Standards/ Protocols

SIP (Session Initiation Protocol): a server/client protocol mainly used for voice chat:

Tox: peer-to-peer, encrypted, text, voice, and video chat.

XMPP (eXtensible Messaging and Presence Protocol): client/server protocol for Instant Messaging (short emails in realtime) based on Jabber

WebRTC: An open standard developed by Goggle, Mozilla, and Opera for realtime voice and video conversation, which is being standardized by the W3C.

Codecs

If we are going to stream, store and replay audio and video from conferences, we don't want to use patent-encumbered, proprietary formats like MP3, and H.264. Instead, we want to use patent-free/ royalty-free multimedia file formats, developed by groups like Xiph.org.
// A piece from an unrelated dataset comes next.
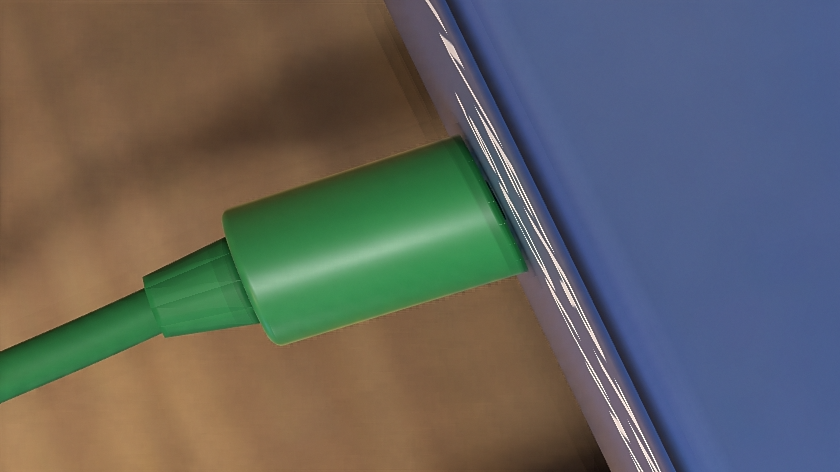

Some existing options are:

Audio

  • FLAC - developed by Xiph, lossless codec
  • Opus - developed by Xiph (replaces Speex)
  • Vorbis - developed by Xiph, lossy codec. Equivalent to MP3, although it compresses to smaller files with better sound quality. Technically obsoleted by Opus as well, but there will be an argument for using Vorbis until such time as Opus is more widely supported by hardware and software media players.

Video

  • Dirac - created by BBC Research, "low-resolution web content to broadcasting HD and beyond, to near-lossless studio editing". Original homepage, linked from BBC site, now redirects to spam site. No releases added to Sourceforge files page since 2011. Discontinued?
  • Theora - developed by Xiph as the video layer for Ogg video files
  • VP8/ VP9 - bought by Goggle and released as a royalty-free open codec, for use with WebM

Containers

Formats which allow video, audio, subtitles and other components in different formats to be one included in one file

  • Ogg - developed by Xiph
  • Matroska - developed by the Matroska organisation in France
  • WebM - developed by Goggle, uses a fork of the Matroska container, VP8 (or 9) video, Vorbis or Opus audio, and WebVTT for text

Peer-to-Peer Network

Whatever end-user applications and codecs are used, it seems reasonable that any conferencing system will be more scalable if it uses some kind of P2P network, where everyone who joins the conference contributes some of their own computing resources to the networking effort. This is how Skype originally worked, before Microsoft acquired it and moved it to a purely client/server model. Some existing open P2P network protocols that could be used:

  • BitTorrent Live (Can't yet find source code or license information, may not be free code): Originally pitched as a system for streaming live events like sports games and concerts, using the same P2P swarming principles underlying BitTorrent downloads. Seems to have pivoted towards a kind of blockchain-powered, P2P, alternative to YT.
  • GNUNet (GNU GPLv3): "GNU's Framework for Secure Peer-to-Peer Networking", subsidiary projects include a pre-alpha voice chat app called Conversation.
  • Retroshare (current licensing situation is unclear): "using a web-of-trust to authenticate peers and OpenSSL to encrypt all communication... provides filesharing, chat, messages, forums and channels ...". An experimental voice and video client, under the same name, is being built on top of this network stack.

Discontinued

  • Speak Freely (discontinued, license unclear, FSD says "public domain", homepage says GNU GPL) - one of the earliest voice chat apps, "written in 1991 by John Walker, founder of Autodesk, and Brian C. Wiles".
  • Subrosa (GPLv3, discontinued): WebRTC client/server for text, voice and video conferencing, encrypted by default. Listed in the Free Software Directory.